Did the defendant testify at trial?No
Types of evidence at trial
  • Eyewitness
  • Forensic Evidence
Type of Forensic Evidence
  • Serology
Types of Flawed Forensics
  • Invalid
  • Not Disclosed
Reason why invalid(1) Masking; failure to exclude
Brief Quote / Description of Testimony

The victim and Miller were both O secretors. Yet the analyst testified that “The H blood group substance that I found had to be deposited by a Group O individual, a Group O secretor.” Those substances could have originated entirely from the victim, and could have come from any type, not just an O secretor. See Part II.A.1 for a description of the problem of masking and non-quantification and discussion of similar cases. Although B substances were also detected, which excluded the defendant, the analyst testified that “Well, neither one would have secreted the B blood group substance because they were both O. The H portion of that, the O portion, could have come from either a semen portion of the stain or vaginal secretions. We cannot distinguish from which fluid the actual O came from.” The State also failed to disclose the presence of a B secretor in three other cases. The State also speculated that roommate could have had consensual sex with a B type without any evidence of that.

Identity of eyewitness
  • Cross Racial Identification
  • Victim
Lineup Procedures
  • Composite drawing
  • Photo array
  • Showup
Suggestive Procedures

Yes ● Show-up – arranged in hallway at courthouse prior to hearing contesting suggestive photo array ● Suggestive remarks – told victim to go with first impression

Quotes from testimony #1

Officer testified she told victim, after she identified two photos, the first of which was one of the defendant, that “if she had a first impression, that the best thing to do was go with her first impression.” The defense lawyer scheduled a hearing to argue that a new lineup should be conducted.
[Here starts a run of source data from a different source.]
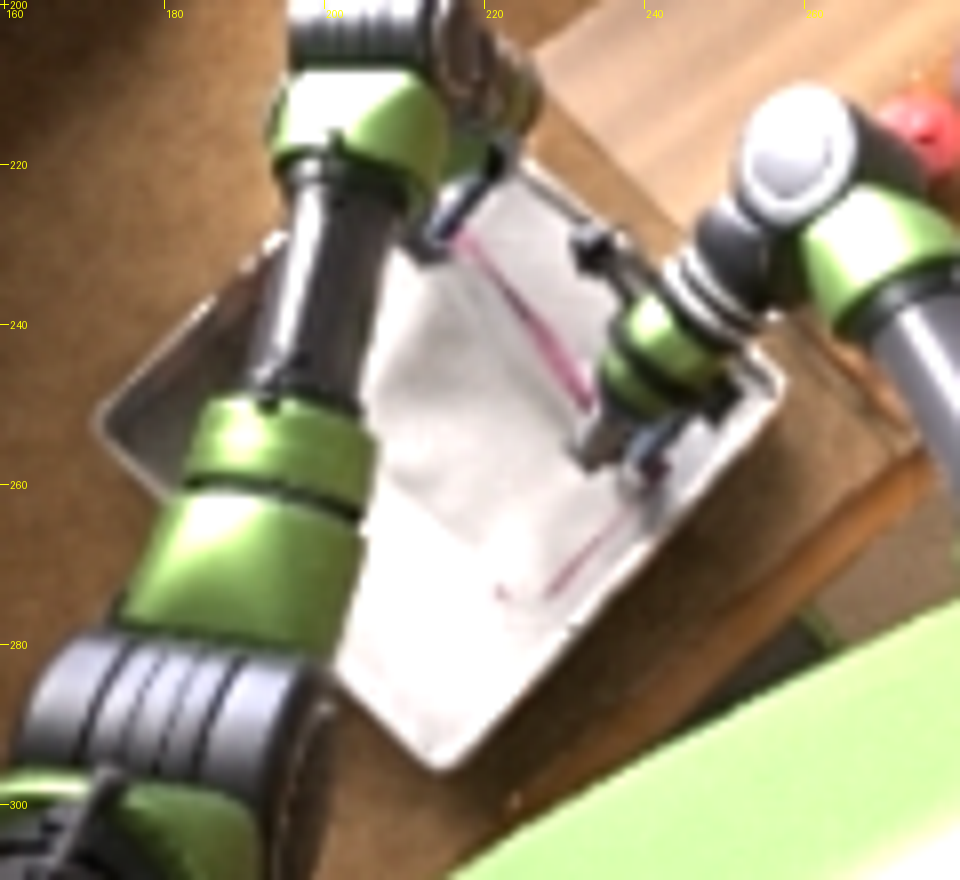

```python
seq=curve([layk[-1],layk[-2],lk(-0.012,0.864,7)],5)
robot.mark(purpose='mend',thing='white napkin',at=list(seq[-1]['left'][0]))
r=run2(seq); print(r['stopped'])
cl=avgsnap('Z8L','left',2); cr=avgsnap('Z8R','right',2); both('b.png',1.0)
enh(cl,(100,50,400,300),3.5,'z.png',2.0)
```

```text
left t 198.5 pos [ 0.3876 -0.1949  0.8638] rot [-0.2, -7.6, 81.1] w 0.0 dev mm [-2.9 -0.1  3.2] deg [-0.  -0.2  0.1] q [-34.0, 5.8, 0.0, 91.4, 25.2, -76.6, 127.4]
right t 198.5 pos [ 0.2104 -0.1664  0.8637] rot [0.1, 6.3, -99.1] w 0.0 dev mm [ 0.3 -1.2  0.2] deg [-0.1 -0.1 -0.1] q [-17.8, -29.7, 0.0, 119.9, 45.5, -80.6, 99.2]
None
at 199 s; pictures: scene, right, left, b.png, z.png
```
In the courthouse, just before the hearing was to take place, the prosecutor walked the victim past Neil Miller in the hallway outside. Yet even after telling the victim that her attacker might be in that hallway, she still was not sure, and just thought he might be her attacker. She was not positive until she followed Neil Miller into the courtroom, where it was obvious who he was, looked at him again, and said “This is him.”

Unreliable Identification?

Yes ● Initial nonidentification (chose two photos) ● Discrepancies in description – hair, hair color, weight

Quotes from testimony #2

Victim was “pretty positive” after photo array, but after courthouse show-up, and by the time of trial, was “very certain. Victim described a man of medium build, 150-60 pounds, while the defendant was of a small build and only 140 pounds. Victim said attacker had short brown hair, but defendant had black hair, and a shaved head.